EX-99.3 5 d925301dex993.htm EX-99.3 EX-99.3

Exhibit 99.3

RECENT DEVELOPMENTS

EMTN Issuance

On April 9, 2015, ArcelorMittal issued €400 million floating rate notes due April 9, 2018 and €500 million 3.00% notes due April 9, 2021 under its €6 billion wholesale Euro Medium Term Notes Programme. The proceeds of the issuance were used for general corporate purposes.

Annual Shareholders’ Meeting

On May 5, 2015, the annual general meeting of ArcelorMittal shareholders, held in Luxembourg, approved all resolutions with a large majority.

$6 Billion Revolving Credit Facility

On April 30, 2015, ArcelorMittal entered into a $6 billion revolving credit facility, which includes a three-year multicurrency $2.5 billion facility and a five-year multicurrency $3.5 billion facility. As of May 27, 2015, the $6 billion revolving credit facility remains fully available.

The $6 billion revolving credit facility replaces the $3.6 billion revolving credit facility entered into on March 18, 2011 and the $2.4 billion revolving credit facility entered into on May 6, 2010. Both the $3.6 billion revolving credit facility and $2.4 billion revolving credit facility were cancelled on April 30, 2015.

The $6 billion revolving credit facility may be utilized for general corporate purposes and contains certain restrictive covenants. Among other things, these covenants limit encumbrances on the assets of ArcelorMittal and its subsidiaries, the ability of ArcelorMittal’s subsidiaries to incur debt and ArcelorMittal’s ability to dispose of assets in certain circumstances.
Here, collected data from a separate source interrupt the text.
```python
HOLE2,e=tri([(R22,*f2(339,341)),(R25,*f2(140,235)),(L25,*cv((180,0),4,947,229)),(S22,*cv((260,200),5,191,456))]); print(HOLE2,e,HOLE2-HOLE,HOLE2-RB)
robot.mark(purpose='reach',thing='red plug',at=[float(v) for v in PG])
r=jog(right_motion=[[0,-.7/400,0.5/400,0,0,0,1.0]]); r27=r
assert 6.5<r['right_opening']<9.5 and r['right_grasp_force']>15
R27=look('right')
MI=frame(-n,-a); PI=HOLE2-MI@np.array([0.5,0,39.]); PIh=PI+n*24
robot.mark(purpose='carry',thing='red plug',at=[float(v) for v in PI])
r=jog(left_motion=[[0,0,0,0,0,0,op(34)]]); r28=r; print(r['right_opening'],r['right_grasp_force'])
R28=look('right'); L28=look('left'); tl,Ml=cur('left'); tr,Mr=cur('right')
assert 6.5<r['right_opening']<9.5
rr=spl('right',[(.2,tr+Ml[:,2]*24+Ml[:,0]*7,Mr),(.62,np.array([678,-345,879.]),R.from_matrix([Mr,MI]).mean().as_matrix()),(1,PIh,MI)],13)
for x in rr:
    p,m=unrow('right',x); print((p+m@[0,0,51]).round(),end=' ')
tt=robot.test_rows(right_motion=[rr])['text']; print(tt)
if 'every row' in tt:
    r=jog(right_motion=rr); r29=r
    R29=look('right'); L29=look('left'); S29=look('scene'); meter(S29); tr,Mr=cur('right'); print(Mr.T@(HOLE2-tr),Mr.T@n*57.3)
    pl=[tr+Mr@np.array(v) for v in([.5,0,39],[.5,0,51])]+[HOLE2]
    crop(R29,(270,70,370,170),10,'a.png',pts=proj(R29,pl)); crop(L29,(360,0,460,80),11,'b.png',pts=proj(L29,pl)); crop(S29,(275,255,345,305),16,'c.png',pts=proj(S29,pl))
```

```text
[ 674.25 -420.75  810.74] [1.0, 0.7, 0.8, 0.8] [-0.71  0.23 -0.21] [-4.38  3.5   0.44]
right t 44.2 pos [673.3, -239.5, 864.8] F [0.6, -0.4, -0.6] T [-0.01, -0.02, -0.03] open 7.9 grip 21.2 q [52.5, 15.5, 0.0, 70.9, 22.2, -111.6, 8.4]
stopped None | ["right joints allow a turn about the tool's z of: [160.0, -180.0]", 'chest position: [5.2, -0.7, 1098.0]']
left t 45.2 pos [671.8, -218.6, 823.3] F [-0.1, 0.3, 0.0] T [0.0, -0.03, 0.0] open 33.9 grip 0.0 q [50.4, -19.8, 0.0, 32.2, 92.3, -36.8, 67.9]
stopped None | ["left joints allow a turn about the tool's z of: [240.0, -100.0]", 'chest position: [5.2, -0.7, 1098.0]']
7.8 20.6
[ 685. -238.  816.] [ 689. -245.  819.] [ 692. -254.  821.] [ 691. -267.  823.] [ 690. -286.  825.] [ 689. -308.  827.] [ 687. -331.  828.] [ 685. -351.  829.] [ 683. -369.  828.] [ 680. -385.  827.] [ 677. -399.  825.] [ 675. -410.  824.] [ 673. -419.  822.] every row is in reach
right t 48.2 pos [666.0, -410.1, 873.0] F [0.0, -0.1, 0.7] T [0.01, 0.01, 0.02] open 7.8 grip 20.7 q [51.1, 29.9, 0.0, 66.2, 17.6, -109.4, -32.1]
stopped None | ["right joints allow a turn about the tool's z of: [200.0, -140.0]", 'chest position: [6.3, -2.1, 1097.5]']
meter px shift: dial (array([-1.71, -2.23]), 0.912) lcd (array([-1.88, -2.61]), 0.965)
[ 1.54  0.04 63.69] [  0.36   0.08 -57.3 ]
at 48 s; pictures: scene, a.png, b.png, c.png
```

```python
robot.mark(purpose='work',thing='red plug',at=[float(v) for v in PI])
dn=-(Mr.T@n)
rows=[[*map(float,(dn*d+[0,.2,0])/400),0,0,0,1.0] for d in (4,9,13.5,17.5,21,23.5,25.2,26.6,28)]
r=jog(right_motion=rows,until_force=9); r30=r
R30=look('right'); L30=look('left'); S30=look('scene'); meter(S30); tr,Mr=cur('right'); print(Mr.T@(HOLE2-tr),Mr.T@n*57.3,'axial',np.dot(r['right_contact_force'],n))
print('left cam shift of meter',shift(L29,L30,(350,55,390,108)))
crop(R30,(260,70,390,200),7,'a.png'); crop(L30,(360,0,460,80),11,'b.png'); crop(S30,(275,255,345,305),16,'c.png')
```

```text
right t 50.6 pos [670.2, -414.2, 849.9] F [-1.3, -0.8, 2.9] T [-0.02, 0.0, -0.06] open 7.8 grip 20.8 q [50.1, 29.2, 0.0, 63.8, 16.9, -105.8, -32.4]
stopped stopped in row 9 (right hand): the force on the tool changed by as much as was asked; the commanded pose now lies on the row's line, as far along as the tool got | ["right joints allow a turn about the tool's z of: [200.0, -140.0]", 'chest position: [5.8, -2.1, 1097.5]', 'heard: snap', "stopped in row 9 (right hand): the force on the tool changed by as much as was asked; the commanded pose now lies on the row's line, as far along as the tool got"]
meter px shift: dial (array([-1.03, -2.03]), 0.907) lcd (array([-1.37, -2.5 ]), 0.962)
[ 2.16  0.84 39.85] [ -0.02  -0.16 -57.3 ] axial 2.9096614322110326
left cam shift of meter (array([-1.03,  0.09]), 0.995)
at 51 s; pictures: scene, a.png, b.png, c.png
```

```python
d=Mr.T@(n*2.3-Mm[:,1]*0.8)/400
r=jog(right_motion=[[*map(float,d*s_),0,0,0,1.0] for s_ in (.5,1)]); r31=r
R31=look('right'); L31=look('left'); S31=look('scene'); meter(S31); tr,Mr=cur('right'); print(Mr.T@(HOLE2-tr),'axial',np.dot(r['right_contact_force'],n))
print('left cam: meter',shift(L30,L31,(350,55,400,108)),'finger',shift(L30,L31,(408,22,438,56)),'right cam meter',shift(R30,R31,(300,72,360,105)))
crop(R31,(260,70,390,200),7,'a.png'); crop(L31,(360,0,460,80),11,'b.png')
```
The margin applicable to the three-year multicurrency $2.5 billion facility and the five-year multicurrency $3.5 billion facility shall be adjusted by reference to the long-term credit rating of the Company from time to time.

The $6 billion revolving credit facility includes a mandatory prepayment event linked to the following financial test: the Company must ensure that the ratio of “Consolidated Total Net Borrowings” (consolidated total borrowings less consolidated cash and cash equivalents) to “Consolidated EBITDA” (the consolidated net pre-taxation profits of the Company for a Measurement Period, subject to certain adjustments as defined in the facilities) does not, at the end of each “Measurement Period” (each period of 12 months ending on the last day of a financial half-year or a financial year of the Company), exceed a certain ratio, currently 4.25 to 1. If the Company achieves (i) a long-term credit rating of BBB or its equivalent or better (each with a stable outlook) from any two of Moody’s, S&P and Fitch, and (ii) a long-term credit rating from the third agency of BBB- or its equivalent or better (and with a stable outlook), then, from this time the financial test described in the preceding sentence shall permanently cease to apply.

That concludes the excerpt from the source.